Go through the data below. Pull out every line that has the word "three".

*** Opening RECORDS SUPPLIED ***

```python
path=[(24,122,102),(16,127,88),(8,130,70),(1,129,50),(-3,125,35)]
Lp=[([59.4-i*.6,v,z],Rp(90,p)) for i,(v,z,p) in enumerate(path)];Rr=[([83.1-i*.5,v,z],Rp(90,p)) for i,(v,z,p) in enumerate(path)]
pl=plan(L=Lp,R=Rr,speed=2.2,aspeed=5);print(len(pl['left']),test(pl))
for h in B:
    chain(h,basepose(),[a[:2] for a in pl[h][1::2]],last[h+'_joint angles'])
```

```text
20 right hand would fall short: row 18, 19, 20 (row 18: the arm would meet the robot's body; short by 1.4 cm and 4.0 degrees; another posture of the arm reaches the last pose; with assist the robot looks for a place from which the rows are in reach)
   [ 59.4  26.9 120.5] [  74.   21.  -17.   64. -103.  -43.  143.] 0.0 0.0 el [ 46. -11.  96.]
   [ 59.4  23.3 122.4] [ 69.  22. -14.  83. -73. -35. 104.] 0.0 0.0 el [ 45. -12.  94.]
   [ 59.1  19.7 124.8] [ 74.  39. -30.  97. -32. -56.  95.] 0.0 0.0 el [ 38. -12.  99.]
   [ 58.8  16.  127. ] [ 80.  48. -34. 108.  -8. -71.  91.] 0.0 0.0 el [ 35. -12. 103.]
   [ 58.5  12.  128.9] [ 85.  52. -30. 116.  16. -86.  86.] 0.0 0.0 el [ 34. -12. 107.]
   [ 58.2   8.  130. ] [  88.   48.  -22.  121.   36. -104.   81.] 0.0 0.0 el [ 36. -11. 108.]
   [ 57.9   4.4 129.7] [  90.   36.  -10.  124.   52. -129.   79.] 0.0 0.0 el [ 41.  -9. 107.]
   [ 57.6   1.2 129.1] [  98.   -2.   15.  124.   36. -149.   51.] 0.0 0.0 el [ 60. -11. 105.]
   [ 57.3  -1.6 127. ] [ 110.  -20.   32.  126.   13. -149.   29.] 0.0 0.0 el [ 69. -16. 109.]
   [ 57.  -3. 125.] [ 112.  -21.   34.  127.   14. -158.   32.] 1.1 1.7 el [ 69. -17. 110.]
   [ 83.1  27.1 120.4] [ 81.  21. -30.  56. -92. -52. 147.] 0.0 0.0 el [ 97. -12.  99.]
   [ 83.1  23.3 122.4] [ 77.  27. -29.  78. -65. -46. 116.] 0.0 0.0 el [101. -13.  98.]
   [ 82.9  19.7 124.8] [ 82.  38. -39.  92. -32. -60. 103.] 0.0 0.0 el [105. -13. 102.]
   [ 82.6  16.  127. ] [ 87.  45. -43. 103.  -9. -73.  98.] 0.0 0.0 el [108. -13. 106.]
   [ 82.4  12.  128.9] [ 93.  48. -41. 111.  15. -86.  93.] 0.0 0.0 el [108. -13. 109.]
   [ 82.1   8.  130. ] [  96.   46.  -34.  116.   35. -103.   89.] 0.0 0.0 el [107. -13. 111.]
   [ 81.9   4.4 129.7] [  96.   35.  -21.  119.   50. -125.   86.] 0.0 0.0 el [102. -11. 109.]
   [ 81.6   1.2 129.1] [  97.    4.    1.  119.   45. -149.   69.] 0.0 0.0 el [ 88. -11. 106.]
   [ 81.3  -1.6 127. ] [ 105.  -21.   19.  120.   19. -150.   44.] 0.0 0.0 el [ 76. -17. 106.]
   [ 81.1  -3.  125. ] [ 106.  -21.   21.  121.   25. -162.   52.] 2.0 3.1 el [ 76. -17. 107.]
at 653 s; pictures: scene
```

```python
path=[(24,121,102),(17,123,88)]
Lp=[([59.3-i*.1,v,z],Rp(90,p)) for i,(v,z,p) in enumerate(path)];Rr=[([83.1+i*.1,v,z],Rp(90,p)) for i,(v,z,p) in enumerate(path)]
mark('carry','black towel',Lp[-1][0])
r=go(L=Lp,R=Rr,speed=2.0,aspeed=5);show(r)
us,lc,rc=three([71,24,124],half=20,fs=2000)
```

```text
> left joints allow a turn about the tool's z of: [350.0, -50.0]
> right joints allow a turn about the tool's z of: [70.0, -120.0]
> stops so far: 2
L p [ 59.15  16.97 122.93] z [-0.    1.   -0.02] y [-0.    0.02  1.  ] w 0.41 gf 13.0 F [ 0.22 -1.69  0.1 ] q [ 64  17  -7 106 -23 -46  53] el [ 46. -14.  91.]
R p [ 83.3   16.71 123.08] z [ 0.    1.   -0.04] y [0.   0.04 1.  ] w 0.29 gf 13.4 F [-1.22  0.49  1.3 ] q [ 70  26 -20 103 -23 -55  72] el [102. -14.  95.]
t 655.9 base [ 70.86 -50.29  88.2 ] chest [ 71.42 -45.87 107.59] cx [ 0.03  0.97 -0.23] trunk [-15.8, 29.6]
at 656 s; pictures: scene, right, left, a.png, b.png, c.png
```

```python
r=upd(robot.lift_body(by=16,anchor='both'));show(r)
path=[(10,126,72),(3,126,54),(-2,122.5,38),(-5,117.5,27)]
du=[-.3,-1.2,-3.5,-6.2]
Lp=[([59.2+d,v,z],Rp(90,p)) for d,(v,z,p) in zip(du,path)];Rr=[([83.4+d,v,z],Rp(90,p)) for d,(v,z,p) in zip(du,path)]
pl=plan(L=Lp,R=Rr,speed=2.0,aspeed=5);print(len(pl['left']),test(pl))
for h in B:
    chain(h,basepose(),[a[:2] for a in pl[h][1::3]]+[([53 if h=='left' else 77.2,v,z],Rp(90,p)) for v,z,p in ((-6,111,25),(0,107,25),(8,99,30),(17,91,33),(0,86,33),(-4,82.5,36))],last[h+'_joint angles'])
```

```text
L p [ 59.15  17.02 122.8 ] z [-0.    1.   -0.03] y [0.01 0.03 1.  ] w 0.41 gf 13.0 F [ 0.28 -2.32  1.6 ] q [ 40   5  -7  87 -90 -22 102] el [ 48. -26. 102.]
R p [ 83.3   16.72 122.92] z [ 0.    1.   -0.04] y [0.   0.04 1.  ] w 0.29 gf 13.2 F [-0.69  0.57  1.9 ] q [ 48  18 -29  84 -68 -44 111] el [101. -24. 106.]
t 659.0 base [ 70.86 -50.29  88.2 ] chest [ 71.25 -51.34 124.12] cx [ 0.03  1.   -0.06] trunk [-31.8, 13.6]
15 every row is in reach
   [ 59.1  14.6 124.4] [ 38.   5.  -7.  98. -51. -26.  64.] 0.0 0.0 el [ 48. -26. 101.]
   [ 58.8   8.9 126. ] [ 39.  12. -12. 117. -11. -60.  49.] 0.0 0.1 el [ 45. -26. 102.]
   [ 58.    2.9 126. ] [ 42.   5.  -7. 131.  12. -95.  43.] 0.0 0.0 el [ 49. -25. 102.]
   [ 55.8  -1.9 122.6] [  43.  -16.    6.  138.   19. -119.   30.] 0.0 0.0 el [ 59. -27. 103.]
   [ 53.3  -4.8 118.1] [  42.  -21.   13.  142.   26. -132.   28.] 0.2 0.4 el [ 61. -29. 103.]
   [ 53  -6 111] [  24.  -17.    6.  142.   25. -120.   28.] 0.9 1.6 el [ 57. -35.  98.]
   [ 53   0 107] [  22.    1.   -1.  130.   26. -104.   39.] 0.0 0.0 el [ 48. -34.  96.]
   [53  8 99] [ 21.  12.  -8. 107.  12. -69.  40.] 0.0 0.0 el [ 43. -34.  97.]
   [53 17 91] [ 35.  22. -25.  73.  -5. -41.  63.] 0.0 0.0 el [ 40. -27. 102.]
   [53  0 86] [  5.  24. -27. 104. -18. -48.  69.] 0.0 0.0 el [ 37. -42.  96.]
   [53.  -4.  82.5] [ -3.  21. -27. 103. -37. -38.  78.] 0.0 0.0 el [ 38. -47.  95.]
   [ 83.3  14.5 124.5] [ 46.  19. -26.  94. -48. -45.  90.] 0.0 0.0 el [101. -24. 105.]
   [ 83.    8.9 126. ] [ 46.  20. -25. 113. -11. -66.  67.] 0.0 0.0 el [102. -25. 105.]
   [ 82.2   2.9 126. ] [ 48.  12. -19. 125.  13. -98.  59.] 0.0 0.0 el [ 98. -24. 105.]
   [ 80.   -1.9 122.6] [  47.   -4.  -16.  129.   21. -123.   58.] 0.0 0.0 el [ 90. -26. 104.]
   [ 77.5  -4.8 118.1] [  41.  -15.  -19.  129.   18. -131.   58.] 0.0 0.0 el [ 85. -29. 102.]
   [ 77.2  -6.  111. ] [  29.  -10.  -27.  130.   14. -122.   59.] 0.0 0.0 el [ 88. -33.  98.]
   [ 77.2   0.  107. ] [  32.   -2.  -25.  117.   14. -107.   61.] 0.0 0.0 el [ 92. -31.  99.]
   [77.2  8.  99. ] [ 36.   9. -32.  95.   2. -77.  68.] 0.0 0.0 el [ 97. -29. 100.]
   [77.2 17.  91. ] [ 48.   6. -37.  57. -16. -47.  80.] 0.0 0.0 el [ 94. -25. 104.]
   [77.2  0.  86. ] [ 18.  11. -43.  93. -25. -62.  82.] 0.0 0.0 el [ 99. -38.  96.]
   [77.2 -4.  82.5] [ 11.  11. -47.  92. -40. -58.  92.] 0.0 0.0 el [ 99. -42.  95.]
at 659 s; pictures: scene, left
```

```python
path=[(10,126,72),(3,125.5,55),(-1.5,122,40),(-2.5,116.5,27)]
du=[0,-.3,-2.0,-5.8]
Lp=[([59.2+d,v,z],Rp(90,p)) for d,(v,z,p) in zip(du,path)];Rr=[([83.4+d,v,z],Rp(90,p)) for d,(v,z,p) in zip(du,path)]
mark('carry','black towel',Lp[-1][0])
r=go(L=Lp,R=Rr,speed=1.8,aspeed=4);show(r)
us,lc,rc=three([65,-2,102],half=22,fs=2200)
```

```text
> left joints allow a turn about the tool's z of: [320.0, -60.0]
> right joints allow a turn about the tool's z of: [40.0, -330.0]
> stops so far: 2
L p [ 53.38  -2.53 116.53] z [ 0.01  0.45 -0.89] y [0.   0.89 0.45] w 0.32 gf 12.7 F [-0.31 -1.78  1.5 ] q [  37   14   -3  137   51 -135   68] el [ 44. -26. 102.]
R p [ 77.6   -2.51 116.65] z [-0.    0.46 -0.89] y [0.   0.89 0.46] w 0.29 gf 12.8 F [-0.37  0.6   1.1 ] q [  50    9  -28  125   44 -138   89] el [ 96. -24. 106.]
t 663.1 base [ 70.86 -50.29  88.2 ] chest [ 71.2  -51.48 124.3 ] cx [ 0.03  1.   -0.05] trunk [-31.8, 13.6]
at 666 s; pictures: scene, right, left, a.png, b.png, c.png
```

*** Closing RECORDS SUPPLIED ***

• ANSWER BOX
us,lc,rc=three([71,24,124],half=20,fs=2000)
us,lc,rc=three([65,-2,102],half=22,fs=2200)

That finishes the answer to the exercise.